Location: Sir Winston Churchill Square (NW corner)
Purchased for $125,000 and gifted to the City of Edmonton by the Sir Winston Churchill Society in 1989, this firm and active pose of Churchill represents his unflagging leadership in times of hardship and war. Sculptor Oscar Nemon met Churchill in Marrakesh in 1951 and developed a deep friendship with him. He created the sculpture for Elizabeth II at Windsor. Dramatically composed, Nemon’s sculptures show how he seized momentary impressions to meld the boundaries of portraiture, creating pieces that are, at once, intensely true to the subject but also explore and question who they are.
Until his death, Oscar Nemon was the sculptor to the British Royal Family. A spectacular list of high-profile figures sat for him, including Queen Elizabeth II, D. D. Eisenhower, Charles Lindbergh, Sigmund Freud, and Margaret Thatcher.
Biography: Oscar Nemon (née Neumann) was born into a close Jewish family in Osijek (now Croatia) in 1906. The second of three children, he displayed an advanced talent for drawing that became enhanced by his father’s death – the tragedy fired him with a sense of urgency and an awareness of mortality. From age 14 onwards, these feelings found expression in the sculptures and portraits which he first exhibited in 1923 and 1924.
After being mentored by pre-eminent sculptor Ivan Mestrovic, Nemon moved to Vienna where he set up a studio and sculpted portraits and medals that he casted thanks to an uncle who owned a bronze foundry. From Vienna, Nemon travelled to Bruxelles where he studied at the Academie Royale des Beaux Arts and continued to establish his reputation, changing his name to Nemon.
Portraits of Freud and Henri Spaak, the Belgian statesman, were exhibited in Nemon’s first substantial one-man show at the Palais des Beaux Arts in Bruxelles in 1932. The next several years were highly successful for Nemon as he was commissioned by King Albert I and Queen Astride of the Belgians. The rise of fascism, however, made it impossible for Nemon to remain in mainland Europe, so he moved to England in 1938. It was here where he met his wife, started a family, and established a studio.
News that his family including his mother, brother, and grandmother had died in Auschwitz devastated Nemon.

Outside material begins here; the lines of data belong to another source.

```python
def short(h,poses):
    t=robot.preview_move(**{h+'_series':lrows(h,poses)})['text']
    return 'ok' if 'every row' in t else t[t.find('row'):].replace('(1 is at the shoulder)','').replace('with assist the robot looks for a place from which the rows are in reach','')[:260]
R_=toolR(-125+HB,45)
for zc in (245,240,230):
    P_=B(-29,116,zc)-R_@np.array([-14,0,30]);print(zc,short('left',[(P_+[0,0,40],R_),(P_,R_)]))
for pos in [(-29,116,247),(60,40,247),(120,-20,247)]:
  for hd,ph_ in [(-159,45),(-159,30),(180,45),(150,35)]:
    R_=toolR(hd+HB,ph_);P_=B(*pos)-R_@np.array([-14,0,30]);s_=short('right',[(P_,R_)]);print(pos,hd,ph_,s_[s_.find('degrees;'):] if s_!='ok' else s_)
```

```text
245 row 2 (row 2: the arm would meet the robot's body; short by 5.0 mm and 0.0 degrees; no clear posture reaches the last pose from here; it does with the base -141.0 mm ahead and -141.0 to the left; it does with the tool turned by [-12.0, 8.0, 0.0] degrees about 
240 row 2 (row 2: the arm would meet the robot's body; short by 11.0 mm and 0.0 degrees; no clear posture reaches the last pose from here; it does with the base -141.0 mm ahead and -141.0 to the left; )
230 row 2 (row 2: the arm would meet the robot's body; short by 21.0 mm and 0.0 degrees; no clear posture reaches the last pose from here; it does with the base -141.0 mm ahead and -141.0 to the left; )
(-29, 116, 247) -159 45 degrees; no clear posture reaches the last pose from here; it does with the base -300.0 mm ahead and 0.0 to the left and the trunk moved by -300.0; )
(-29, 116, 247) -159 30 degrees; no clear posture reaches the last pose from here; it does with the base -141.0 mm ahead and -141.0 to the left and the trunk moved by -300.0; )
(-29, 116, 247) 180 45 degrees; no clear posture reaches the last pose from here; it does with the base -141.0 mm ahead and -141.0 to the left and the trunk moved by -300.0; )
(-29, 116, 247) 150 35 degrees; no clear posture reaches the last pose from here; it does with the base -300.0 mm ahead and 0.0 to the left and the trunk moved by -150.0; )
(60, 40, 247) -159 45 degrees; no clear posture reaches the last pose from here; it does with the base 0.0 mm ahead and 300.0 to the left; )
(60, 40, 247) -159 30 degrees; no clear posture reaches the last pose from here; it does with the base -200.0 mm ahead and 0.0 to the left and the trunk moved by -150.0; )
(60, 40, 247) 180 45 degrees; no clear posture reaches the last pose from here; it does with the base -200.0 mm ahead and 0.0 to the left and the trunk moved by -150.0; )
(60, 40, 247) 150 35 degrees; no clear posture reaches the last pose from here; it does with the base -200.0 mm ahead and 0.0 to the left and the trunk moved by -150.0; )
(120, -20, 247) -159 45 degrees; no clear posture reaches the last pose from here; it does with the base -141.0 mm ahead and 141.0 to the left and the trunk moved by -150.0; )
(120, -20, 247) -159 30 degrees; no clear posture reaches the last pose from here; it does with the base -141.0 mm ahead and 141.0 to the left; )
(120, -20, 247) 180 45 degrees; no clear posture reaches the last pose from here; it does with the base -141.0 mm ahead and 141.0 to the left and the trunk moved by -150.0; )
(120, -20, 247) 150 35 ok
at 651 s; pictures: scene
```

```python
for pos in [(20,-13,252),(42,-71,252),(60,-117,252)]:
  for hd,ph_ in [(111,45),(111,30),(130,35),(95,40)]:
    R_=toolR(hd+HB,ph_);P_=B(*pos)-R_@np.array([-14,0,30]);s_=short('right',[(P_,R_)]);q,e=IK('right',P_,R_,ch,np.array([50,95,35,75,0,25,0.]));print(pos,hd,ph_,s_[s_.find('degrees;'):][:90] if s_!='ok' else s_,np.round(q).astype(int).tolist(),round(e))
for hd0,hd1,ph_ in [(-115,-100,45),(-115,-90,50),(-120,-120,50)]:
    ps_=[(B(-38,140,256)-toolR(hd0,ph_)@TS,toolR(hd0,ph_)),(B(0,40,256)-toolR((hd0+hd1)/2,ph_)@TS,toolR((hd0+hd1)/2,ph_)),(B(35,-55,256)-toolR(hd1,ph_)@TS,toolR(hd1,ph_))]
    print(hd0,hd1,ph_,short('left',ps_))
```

A sense of acute loss, combined with the burden of having survived, led him to question his right to create more personal and experimental works. He focused his attention instead on exploring and memorializing the human figure through his portraiture.
Alongside his well-known artwork, Nemon created secret, creative pieces expressed in the later 1940s and 1950s in the sequence of coloured, lyrical reliefs which look back to the landscapes and mood of the pre-war Croatian coast. Nemon also continued to sketch and model figurative compositions such as Humanity, a memorial to the victims of the Holocaust in Osijek, and Per Ardua ad Astram, the Canadian Air Force memorial in Toronto. The last in this sequence, a pyramid-shaped composition titled Eternity, questions the relationship between life and art. Created in the final years of the sculptor’s life, it is situated in the garden of his studio on Boars Hill, near Oxford, where Nemon continued to work until his own death in 1985.